Writer’s block means that you are either processing something, have yet to experience something necessary to your development, or simply have too much to worry about. It is not something that you should ever put yourself in the position of fearing. As someone who has many creative strands to my work, I usually deal with it by using one of the others, whether that is making cartoons, games, artwork or helping other people work through their stuff.
Chatting to a friend earlier this evening, we were discussing why he does not seem to want to promote his acclaimed work. It turns out that bad experiences from his past prevent him, on the grounds that he is somehow jinxed. This, coupled with having had successful projects hijacked, has led to a creative block that has been extremely frustrating for me as the viewer, and extremely limiting for him. Despite this, he has managed several small projects, but is suffocated by what I can only describe as a sense of despondence and fear of success.

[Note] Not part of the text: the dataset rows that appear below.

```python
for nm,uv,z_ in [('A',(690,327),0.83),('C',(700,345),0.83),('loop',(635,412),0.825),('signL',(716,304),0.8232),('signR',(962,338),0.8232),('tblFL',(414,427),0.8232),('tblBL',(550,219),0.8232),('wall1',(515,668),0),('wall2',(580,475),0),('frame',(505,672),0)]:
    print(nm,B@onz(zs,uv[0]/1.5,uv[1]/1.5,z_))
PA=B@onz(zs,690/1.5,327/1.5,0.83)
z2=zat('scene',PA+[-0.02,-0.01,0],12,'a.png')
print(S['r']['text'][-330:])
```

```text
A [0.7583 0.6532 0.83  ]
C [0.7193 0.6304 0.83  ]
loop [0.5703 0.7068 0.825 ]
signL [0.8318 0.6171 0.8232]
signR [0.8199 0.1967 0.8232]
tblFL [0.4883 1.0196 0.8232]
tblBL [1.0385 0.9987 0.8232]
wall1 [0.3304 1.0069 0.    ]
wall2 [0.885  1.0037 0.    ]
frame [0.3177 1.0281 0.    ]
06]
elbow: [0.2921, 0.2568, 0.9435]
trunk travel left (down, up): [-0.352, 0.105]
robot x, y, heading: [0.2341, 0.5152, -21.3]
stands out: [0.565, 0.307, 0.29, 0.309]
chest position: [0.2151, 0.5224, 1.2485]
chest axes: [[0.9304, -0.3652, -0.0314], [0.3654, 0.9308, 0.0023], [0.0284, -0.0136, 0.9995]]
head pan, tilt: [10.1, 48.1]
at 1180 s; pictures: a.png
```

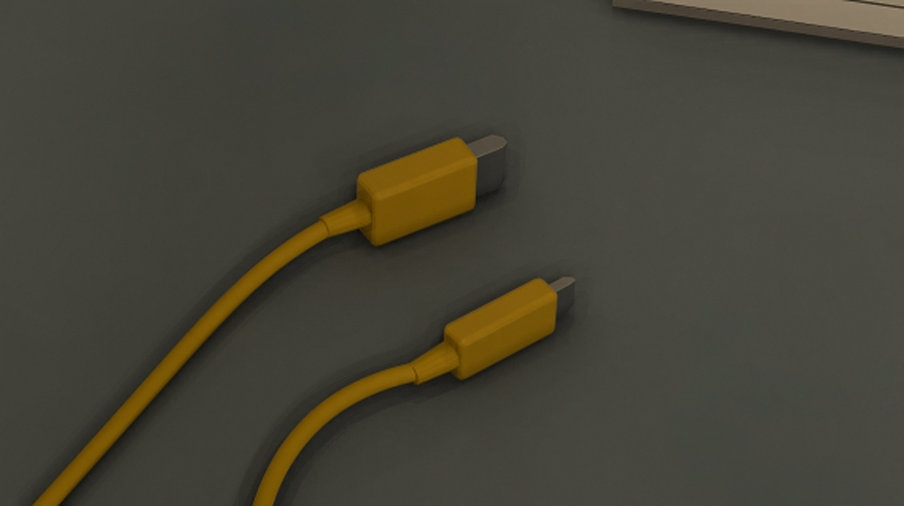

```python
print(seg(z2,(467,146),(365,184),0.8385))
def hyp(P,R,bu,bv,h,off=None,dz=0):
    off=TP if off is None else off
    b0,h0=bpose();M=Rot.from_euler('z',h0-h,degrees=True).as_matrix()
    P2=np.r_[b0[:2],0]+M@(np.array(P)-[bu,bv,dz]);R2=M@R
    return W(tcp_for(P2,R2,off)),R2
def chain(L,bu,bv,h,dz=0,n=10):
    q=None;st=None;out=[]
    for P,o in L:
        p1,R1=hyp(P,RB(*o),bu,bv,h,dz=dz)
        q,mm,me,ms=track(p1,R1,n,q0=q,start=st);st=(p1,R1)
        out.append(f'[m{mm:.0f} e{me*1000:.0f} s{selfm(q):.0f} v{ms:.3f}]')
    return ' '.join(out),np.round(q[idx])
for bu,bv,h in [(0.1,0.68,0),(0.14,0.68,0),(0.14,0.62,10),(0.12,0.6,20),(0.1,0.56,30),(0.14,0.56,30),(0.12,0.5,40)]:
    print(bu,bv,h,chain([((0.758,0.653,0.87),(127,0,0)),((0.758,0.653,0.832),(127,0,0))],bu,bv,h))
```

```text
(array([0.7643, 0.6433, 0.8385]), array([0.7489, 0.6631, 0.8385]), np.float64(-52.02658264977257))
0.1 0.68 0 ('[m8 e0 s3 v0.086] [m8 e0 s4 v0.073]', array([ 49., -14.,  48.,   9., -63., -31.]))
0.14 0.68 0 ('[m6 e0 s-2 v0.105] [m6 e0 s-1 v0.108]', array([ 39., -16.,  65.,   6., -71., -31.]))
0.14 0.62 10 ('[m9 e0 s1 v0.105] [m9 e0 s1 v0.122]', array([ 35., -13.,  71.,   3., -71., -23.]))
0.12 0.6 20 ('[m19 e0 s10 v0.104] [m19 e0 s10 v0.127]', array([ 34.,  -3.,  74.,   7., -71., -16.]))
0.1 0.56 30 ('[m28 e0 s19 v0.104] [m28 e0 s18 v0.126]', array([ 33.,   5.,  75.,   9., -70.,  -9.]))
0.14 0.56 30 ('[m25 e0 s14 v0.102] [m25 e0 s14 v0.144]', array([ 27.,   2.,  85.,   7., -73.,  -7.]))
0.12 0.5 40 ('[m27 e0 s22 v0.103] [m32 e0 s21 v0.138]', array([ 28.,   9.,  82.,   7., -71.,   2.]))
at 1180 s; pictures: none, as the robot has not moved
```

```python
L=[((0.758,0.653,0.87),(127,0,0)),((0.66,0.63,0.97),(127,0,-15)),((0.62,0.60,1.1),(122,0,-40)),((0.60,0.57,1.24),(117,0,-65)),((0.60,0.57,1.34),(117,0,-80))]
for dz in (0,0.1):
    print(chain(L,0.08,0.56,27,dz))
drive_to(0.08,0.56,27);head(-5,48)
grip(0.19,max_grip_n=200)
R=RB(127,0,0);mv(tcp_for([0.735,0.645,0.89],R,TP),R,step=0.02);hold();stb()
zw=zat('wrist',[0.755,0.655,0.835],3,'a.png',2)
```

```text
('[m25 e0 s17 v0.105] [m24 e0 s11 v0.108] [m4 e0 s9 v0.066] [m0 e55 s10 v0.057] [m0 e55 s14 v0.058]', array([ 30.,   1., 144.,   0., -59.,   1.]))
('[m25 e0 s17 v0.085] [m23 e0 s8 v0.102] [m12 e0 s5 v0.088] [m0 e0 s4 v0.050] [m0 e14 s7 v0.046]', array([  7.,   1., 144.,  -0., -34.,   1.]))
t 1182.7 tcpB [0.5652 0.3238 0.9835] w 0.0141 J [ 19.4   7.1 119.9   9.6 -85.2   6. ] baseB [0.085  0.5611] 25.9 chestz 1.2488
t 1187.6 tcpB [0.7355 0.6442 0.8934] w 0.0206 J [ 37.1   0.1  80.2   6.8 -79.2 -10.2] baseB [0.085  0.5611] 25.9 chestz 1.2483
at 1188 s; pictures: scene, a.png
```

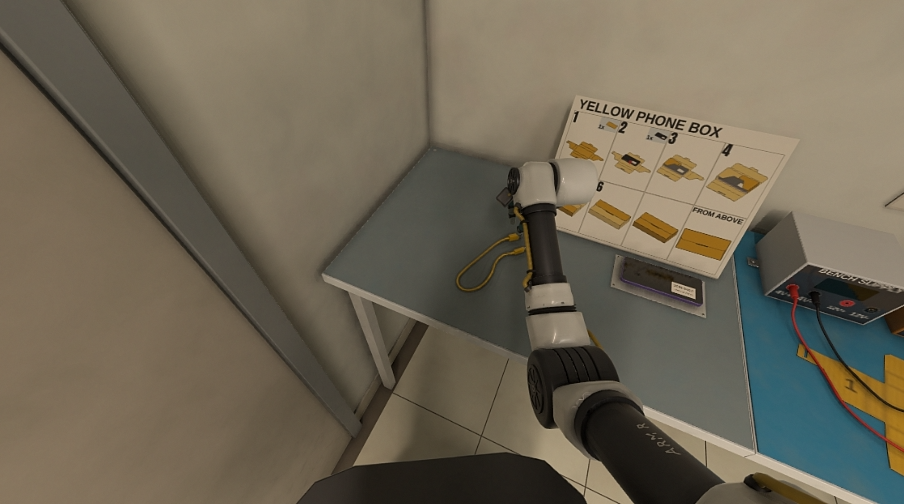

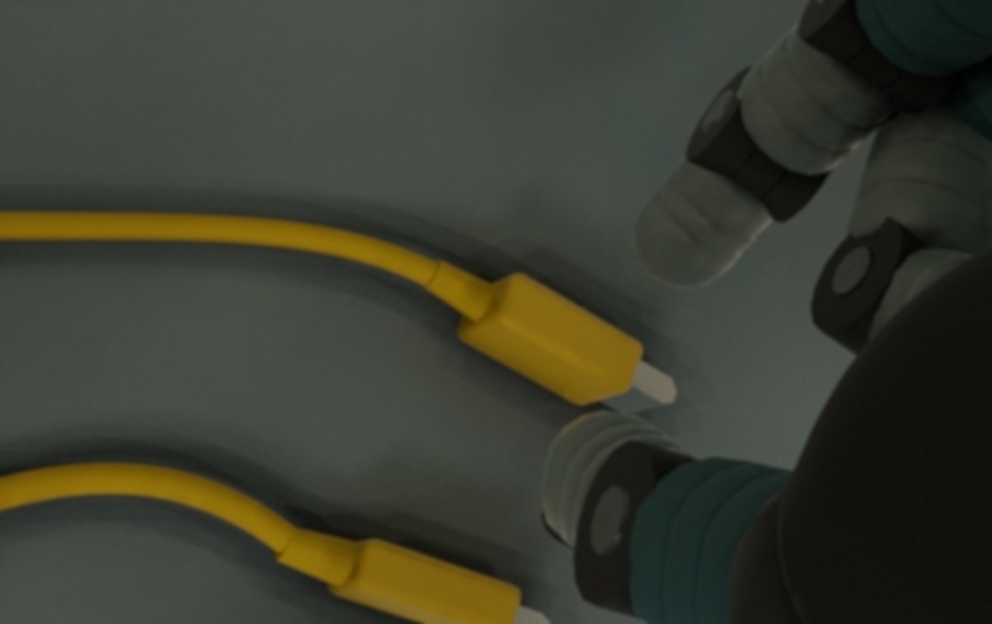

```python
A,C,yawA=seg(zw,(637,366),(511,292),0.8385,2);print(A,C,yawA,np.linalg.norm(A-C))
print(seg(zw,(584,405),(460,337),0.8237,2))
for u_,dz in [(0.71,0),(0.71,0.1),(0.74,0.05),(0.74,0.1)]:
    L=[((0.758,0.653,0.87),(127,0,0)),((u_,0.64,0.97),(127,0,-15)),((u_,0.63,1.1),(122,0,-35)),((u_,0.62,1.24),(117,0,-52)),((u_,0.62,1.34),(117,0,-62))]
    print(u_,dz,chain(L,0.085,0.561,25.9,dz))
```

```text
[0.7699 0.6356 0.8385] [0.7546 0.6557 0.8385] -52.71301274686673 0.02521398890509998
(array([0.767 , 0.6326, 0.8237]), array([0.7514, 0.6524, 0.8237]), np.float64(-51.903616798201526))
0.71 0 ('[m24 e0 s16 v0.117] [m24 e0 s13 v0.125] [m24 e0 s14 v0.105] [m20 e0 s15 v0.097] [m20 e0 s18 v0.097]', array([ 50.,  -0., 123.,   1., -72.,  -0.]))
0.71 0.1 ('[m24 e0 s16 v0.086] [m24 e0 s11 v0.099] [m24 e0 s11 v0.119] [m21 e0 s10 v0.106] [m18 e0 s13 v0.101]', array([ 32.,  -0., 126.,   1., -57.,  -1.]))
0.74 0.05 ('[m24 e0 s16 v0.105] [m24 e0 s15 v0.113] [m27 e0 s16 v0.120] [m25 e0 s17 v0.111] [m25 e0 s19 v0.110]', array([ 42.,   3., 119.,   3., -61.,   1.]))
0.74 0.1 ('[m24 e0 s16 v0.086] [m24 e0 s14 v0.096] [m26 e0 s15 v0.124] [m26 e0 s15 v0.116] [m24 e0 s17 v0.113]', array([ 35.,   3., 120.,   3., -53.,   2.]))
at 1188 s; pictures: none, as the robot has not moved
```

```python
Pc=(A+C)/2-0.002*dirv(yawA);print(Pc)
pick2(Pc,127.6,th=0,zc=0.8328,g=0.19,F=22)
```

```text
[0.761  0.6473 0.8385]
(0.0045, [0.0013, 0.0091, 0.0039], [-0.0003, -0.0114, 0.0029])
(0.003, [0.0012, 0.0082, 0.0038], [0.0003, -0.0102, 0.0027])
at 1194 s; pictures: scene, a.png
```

In this case, it is film-maker’s and graphic novelist’s block, rather than writer’s block. He, in common with another film-maker I have had dealings with, limits himself by not effectively working around the blockage. This is an intermittent, rather than a constant, problem, and in the meantime I take the rather selfish approach of involving him in my stuff (he does all the photography for the store, and is creating the covers for this year’s crop of books.) I feel quite bad about this, however, as his time would be better spent generating more of his own work and starting new strands, in a holistic development. You often find, on your downtime from one area that you work in, that you unexpectedly grow in a new direction.
I have many authors on my friend’s lists, and barely a day goes by that someone does not complain of being blocked, or that they feel guilty that they have not written that day. In comparison, I frequently do not write for months at a time, and feel nothing at all about it. As I have previously mentioned, Agatha Christie said that she knew she was a professional writer because she wrote things she did not like, at times she did not want to write. I have no plans to be in this position. Deadlines are helpful, but you do not become better by hammering out pulp. I am lucky enough to be feeling quite vital at the moment, but should this change, I have a game to construct and some artwork to do.
It often does not look as if you are doing anything at all, when your work is creative, and then you look back on your day and you have written a press release, researched another couple of textures, absorbed some patterns and shapes, tidied your workspace, sorted some materials for another day. If you look on your writer’s block in a similar way, your brain does need time to store information, process it, and proceed to output mode. You can try scribbling tasklists and notes to yourself in the meantime, to try to speed up this process, but it will happen by itself eventually. Mindmapping was a useful technique I used at university, and it certainly helps a lot with business plans and presentations. Plotting the thought bubbles sometimes makes things a lot clearer.
Negative events often cause you to remain in this state of blockage or funk for several years, when you could just break it down into neat chunks. I was very aware throughout this particular creative period, of what was going on, because I had seen it all before. Years ago, I might have bothered to meet Wolfe, on the assumption that there was some magical source of the waterfall of emotion, but even two years of personal misery did not deter me from the creative outcome, thankfully.
Be aware, as a creative person, that the bad things that happen to you are probably even more useful to you than the nice things. Relentless positivity is for insecure, easily threatened people that are unwilling to develop in a realistic way. The bad years, you will find, provide a more stable footing for your growth in the good ones, if you teach yourself to look on it the right way. My friend can now make well regarded film with minimal money, due to the horrific things that have happened to him. If I can just get him past this unwillingness to shout about it – there is no reason why he cannot expand on this if he wants to. It has taken probably the whole fifteen years I have known him for me to understand why he strangles himself with the hostile form of self-doubt that prevents us finishing certain projects. Which brings me to my final point – unfinished projects should not be binned – it is possible that your brain awaits a future event to teach you what you need to know. Growth is not always a smooth process, but it gets a lot smoother when you learn to protect yourself from shock, and that no material is bad material when you are a creative flower.